前述のツイートの意図を知るためにPC GamerはRe-Logicを取材。Re-Logicのビジネス戦略・マーケティング責任者であるTed Murphy氏は、その背景を述べている。同氏によると「2015年のパッチ1.3リリース時点で『テラリア』の開発サポートを終了する計画があった」と語った。このタイミングで同作のアップデートに終止符を打とうとしていたという。しかし、当時のチームは同作でやり残している斬新なアイデアを抱えていたため、手を引くことはできなかったと説明している。

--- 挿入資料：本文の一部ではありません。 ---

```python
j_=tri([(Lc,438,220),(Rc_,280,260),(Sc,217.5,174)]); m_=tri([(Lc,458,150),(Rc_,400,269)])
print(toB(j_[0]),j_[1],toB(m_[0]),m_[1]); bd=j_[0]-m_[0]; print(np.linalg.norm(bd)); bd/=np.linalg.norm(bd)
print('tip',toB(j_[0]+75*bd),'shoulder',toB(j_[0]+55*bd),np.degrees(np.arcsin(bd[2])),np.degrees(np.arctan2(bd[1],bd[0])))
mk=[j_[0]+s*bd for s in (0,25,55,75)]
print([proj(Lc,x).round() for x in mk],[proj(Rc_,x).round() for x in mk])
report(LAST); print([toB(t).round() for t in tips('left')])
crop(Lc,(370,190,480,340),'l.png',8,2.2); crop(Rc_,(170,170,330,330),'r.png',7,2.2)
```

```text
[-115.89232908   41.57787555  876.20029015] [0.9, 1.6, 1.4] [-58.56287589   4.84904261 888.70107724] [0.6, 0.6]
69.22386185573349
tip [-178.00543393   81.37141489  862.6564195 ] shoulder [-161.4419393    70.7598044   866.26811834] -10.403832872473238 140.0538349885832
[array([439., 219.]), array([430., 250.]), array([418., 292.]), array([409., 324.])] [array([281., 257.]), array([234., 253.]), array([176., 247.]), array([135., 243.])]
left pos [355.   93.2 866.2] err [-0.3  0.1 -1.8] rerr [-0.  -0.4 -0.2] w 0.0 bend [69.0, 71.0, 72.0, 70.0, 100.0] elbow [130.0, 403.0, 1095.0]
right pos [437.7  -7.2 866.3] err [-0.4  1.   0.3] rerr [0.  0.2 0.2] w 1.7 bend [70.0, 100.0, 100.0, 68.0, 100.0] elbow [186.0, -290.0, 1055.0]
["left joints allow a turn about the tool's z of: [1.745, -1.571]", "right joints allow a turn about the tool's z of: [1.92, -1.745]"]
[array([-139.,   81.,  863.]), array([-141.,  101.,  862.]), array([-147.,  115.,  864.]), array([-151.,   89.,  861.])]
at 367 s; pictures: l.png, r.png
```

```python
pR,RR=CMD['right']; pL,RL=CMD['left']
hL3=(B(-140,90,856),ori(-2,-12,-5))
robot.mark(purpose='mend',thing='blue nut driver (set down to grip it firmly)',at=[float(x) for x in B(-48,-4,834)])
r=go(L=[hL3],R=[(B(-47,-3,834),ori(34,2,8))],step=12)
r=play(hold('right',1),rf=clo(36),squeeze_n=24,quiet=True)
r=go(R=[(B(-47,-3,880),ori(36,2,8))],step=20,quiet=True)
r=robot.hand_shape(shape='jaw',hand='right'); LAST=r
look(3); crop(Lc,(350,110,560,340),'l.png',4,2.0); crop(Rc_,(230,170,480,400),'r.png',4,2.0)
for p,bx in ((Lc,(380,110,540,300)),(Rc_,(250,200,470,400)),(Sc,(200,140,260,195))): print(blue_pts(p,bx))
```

それ以降のアップデートにおいても同様の葛藤を繰り返し現在にいたる『テラリア』について、Murphy氏は「本作のサポートを切り上げるという選択は、Re-Logic、『テラリア』シリーズの展開においても有益なものになるだろう。」と語り、それにより開発チームが現状の『テラリア』においては技術的に実現困難な”新たな可能性”を模索できるようになる、と考えを語っている。つまり、『テラリア』から離れたほうが、チームとしては新たな挑戦がしやすい一面もあるわけだ。

その一方で、同氏は今後のアップデートの可能性も明確には否定せず、『テラリア』の最終アップデートはいつになるのかという、たびたび浮上したこの疑問について、「今でもそれを明言できるとは思えない」と語っていた。新しいプロジェクトに挑戦しようとしても、人気があるがゆえに『テラリア』に回帰してしまうのかもしれない。“これが最後のアップデート”宣言を繰り返しているのは、まさしくこうした開発元の葛藤が反映されているのだろう。

なお『テラリア』関連の今後の展開として、Re-Logicは現在ゲーム版のサポートと並行してボードゲーム版『テラリア』を開発中、6月にはボードゲームパブリッシャーであるPaper Fort Gamesとの提携を発表している。


このボードゲームは「『テラリア』の持つ収集、探索、キャラ育成、拠点構築、戦闘といったさまざまな要素をボードゲームに忠実に落とし込み、『テラリア』の世界を広げる作品」と紹介されている。開発にともなうクラウドファンディングの詳細に関しては、8月頃に新情報が公開される予定とのこと。ゲームのアップデートに加え、ボードゲーム版についても期待しておこう。

『テラリア』はPC(Steam)/PS4/Nintendo Switch/iOS/Androidおよび海外Xbox Oneなどに向け配信中だ。